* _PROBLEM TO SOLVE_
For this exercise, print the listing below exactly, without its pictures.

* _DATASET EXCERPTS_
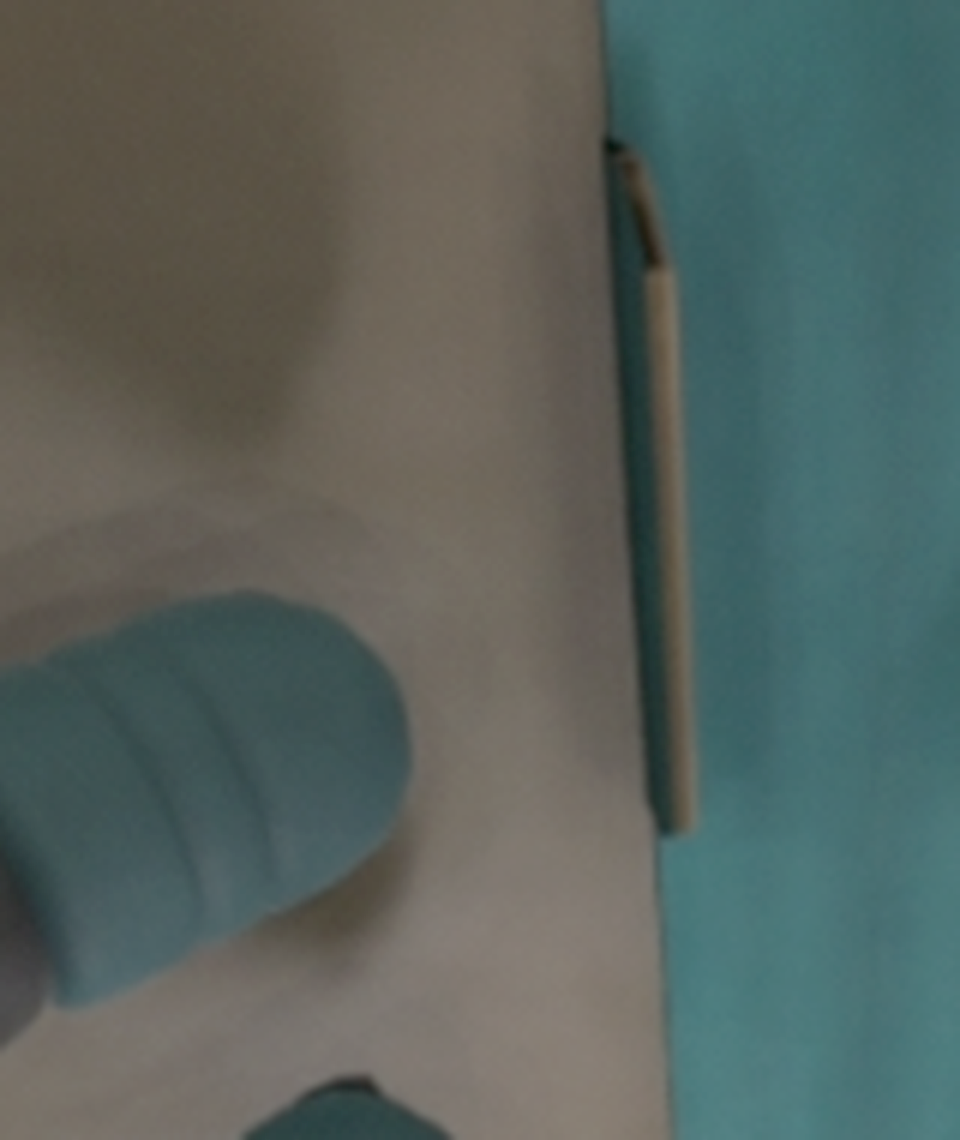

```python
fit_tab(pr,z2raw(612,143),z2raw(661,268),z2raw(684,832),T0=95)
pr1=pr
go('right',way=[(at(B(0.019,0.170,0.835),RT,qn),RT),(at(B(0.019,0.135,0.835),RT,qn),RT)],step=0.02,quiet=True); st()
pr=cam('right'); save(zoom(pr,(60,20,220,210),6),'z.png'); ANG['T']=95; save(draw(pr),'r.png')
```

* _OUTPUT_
```python
fit_tab(pr,z2raw(612,143),z2raw(661,268),z2raw(684,832),T0=95)
pr1=pr
go('right',way=[(at(B(0.019,0.170,0.835),RT,qn),RT),(at(B(0.019,0.135,0.835),RT,qn),RT)],step=0.02,quiet=True); st()
pr=cam('right'); save(zoom(pr,(60,20,220,210),6),'z.png'); ANG['T']=95; save(draw(pr),'r.png')
```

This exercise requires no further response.